The success rates for the BSE Sensex (54.5%) and Bovespa (45.5%) do not really seem to provide a hedge (although the strategy proved more profitable on the Indian equity index than on the Brazilian one). The most significant information that can be extracted from this analysis is the high failure rate on the Hong Kong’s index (63.6%). In particular, the January Barometer strategy has consistently failed to predict yearly returns on the Hang Seng index for 7 years while it proved successful only in 4 cases.

All in all, the analyses just conducted on the 9 equity indices considered in the study seems to point out that the JB strategy does not to provide any particular hedge for investors. Nevertheless while wrangling data some interesting patterns have emerged. The patterns that have been detected can be grouped in two categories: the winning pattern and the losing pattern.

Winning Pattern

The January Barometer strategy can only yield two mutually exclusive outcomes: it is either profitable or not (there is a chance that the yearly return could eventually be 0% but the associated probability, over 252 trading days, is so low that we have voluntarily excluded it from the scenario analysis). The winning pattern has been extracted by simply running a frequency analysis on the times the JB strategy proved to be profitable.
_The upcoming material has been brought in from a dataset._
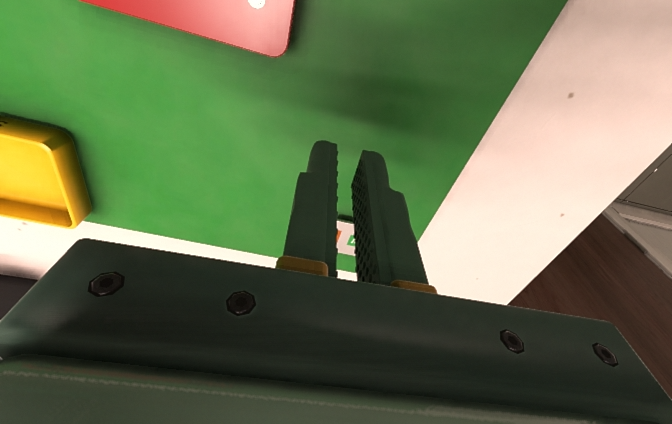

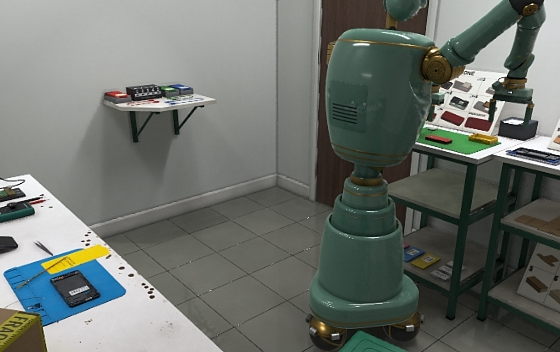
The JB strategy basically states that January’s return should match the yearly one, however, it makes no difference between negative or positive returns. Consequentially, as stated at the beginning of the research, a positive January’s return in a positive year would be counted as a success but a negative January’s return in a negative year would be also counted as a success. The most important thing for the strategy to work is a match between returns. The questions this section is trying to give an answer to are: is there a pattern among success cases? Do success cases have anything in common? Do bullish success cases outnumber bearish ones or vice versa? Before showing the results, it is worth reminding that 11 years worth of data on 9 different asset classes have been filtered implying a total of 99 observations. 52 out of 99 observations fall into the winning pattern category while the remaining 47 are axiomatically assigned into the losing pattern one. The following pie chart attempts to summarize the results obtained from data mining the data associated to the first pattern:

successes: bullish year vs bearish year

The success cases, for the combination January’s positive return in a positive yielding year (green area called BULL), are 34 while the success cases, for the combination January’s negative return in a bearish year (red area called BEAR), are only 18. Clearly, the outcome of this frequency analysis is a consequence of the overall trend in each year but it seems that the JB strategy, when profitable, works best in positive performing years rather than in negative ones (winning pattern). In order to understand why this is the cases we have to proceed and mine the data for failure cases.

Losing Pattern

In the previous section it has been observed that, numerically speaking, the majority of success cases happened during the combination January’s positive return in a positive yielding year. It has also been stated that the JB strategy “works best in positive performing years rather than in negative ones”. However, in order to understand why this is case, the present section will analyze all failure cases. If the JB strategy did not work, it axiomatically implies that January’s return did not match the sign of the yearly one. Consequentially, there are only two scenarios to consider when analyzing failure cases: the return in January was positive but the yearly one turned out to be negative or the year started by yielding a negative return in January but it ended with a positive performance. The next pie chart plots all the failure cases and groups them into two categories: BEAR TO BULL (negative return in January but positive on a yearly basis) and BULL TO BEAR (positive return in January but negative on a yearly basis):

failures: bear to bull years vs bull to bear years

The above reported chart is evidently displaying that, among failures, there is a very frequent pattern: the vast majority of failures in the JB strategy are due to years starting out with a negative return but that subsequently yield a positive one (losing pattern). Numerically speaking, the BEAR TO BULL cases counted 39 observations while the BULL TO BEAR ones are only 8.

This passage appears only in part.